Enttäuscht und wütend reagieren viele Sozialdemokraten an Rhein und Ruhr auf das Angebot ihres ehemaligen Parteichefs für ein Linksbündnis. „Lafontaine ist der größte Verräter aller Zeiten“, schäumt Kai Neuschäfer, Vorsitzender der Dortmunder Jungsozialisten. Ex-SPD-Chef Lafontaine leide an einer „Profilneurose“, habe „der Partei mehr geschadet als jeder andere Mensch“, findet Neuschäfer.

Nachdenklich reagieren die Grünen: „Das verschärft natürlich den Wettbewerb“, so Landesparteichef Frithjof Schmidt. „Für die Grünen geht es jetzt um die parlamentarische Existenz“, warnt auch der Landtagsabgeordnete Rüdiger Sagel. Die Hoffnung: „Wahlalternative und PDS sind strukturkonservativ, vergessen die Ökologie.“

Unterdessen forderte der Hagener SPD-Bundestagsabgeordnete René Röspel von seiner Partei Konsequenzen aus dem verheerenden Wahldebakel vom vergangenen Sonntag. Die SPD brauche gerade in NRW Veränderungen, sagte Röspel der taz. Für einen personellen Neuanfang, etwa durch Rücktritt des SPD-Landesvorsitzenden Harald Schartau, sei es aber zwei Tage nach der Wahl „noch zu früh“.

Anders als in Leverkusen: In der Bayer-Stadt ist inzwischen der gesamte Vorstand des SPD-Unterbezirks am Montag Abend zurückgetreten. Damit übernehme der Vorstand gemeinsam die Verantwortung für die Wahlniederlage, begründete die stellvertretende Vorsitzende Eva Lux den Schritt.

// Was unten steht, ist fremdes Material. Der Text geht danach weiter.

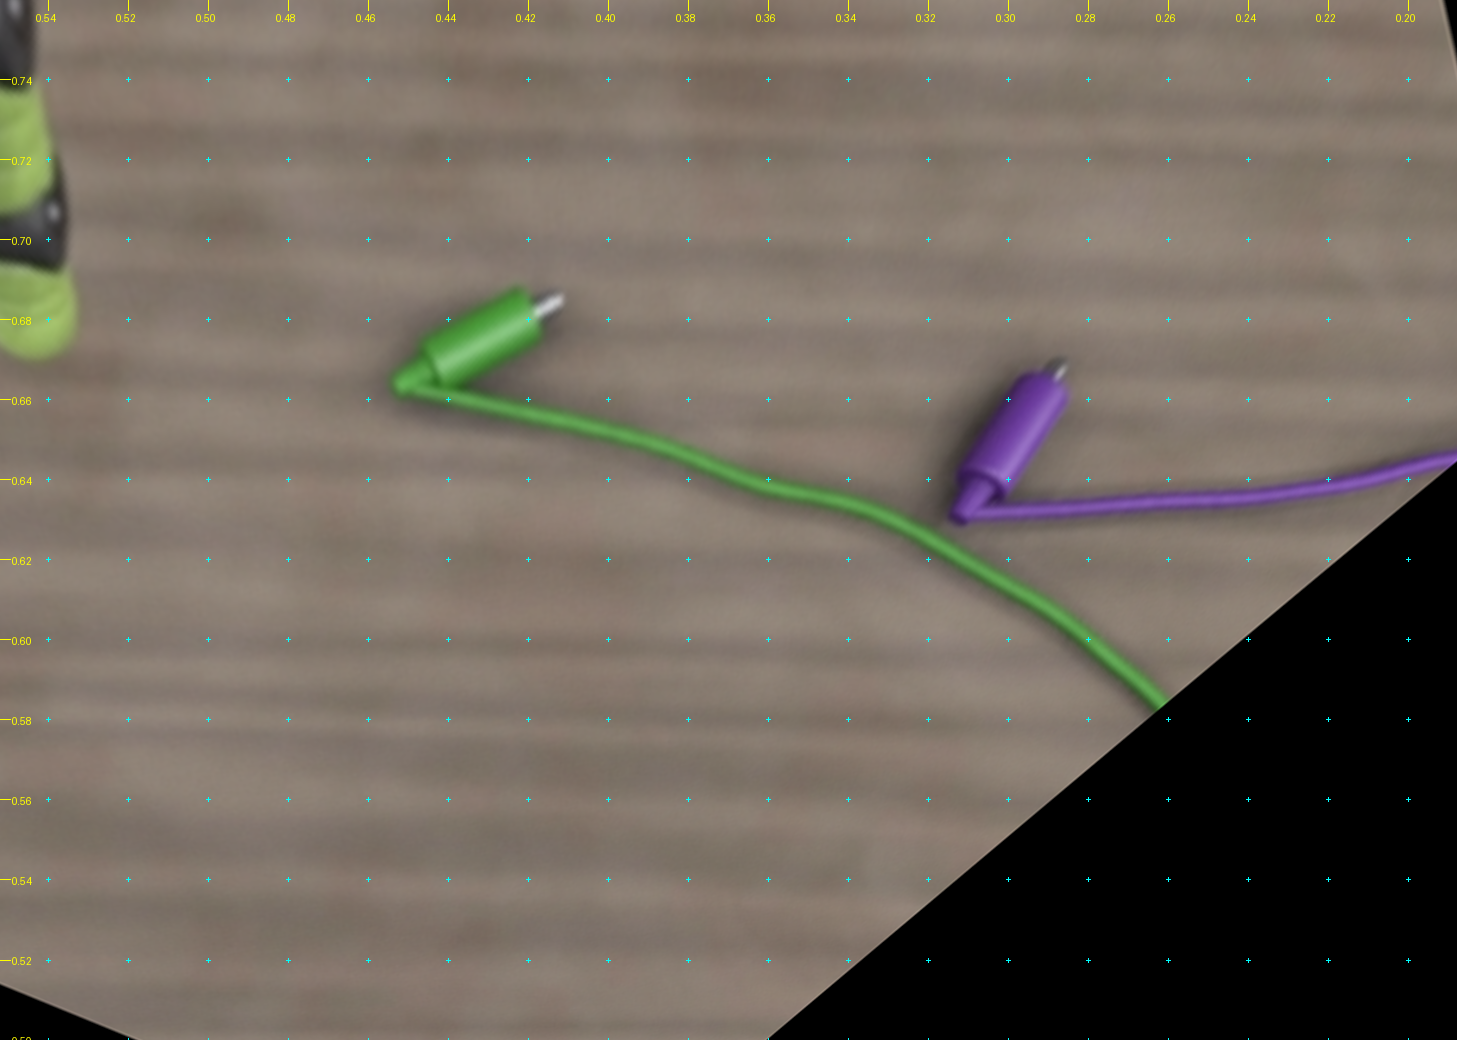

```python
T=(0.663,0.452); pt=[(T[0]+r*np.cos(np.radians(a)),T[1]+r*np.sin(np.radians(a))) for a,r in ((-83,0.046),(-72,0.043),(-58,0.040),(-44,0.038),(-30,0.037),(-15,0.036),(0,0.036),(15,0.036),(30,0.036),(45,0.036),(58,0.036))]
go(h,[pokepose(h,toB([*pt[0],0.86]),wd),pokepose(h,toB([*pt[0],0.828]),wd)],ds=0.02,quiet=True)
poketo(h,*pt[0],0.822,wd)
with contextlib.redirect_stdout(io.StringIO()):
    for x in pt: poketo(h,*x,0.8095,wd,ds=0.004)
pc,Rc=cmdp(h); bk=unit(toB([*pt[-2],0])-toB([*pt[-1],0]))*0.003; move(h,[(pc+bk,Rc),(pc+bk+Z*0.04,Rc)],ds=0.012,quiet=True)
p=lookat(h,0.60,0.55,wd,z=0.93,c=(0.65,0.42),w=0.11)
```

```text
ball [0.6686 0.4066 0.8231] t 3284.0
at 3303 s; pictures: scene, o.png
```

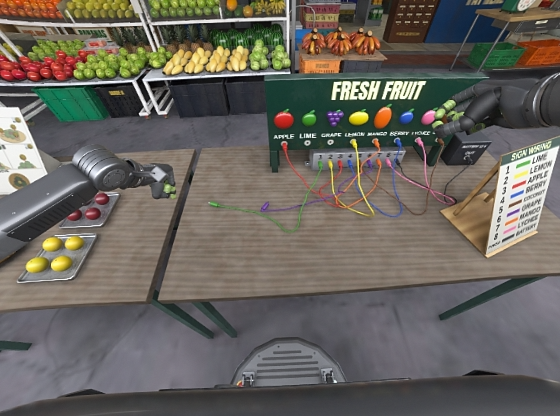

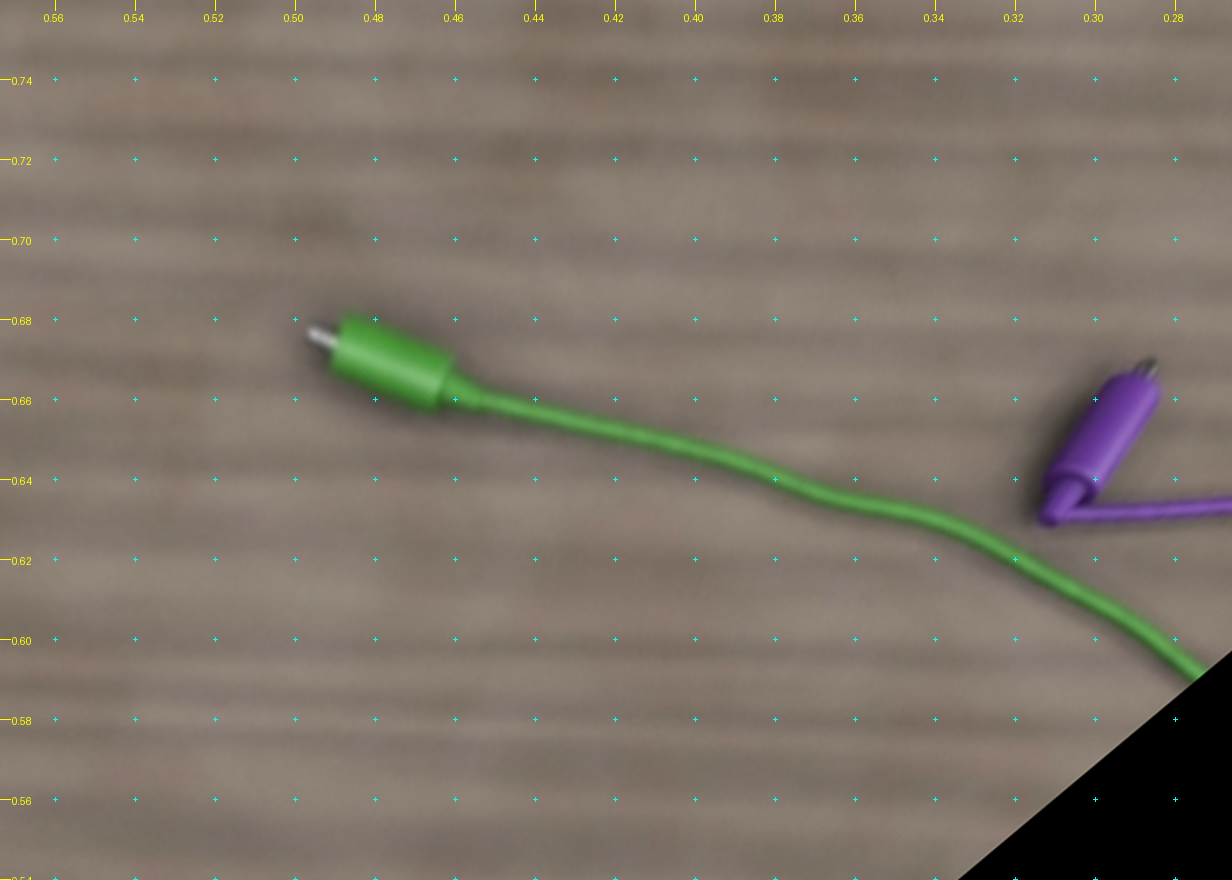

Der Leverkusener SPD-Landtagskandidat Michael Schmidt hatte den bisher sicheren sozialdemokratischen Wahlkreis Leverkusen an die CDU-Kandidatin Ursula Monheim verloren. Auf einem Sonderparteitag Anfang nächsten Monats soll ein neuer Vorstand gewählt werden.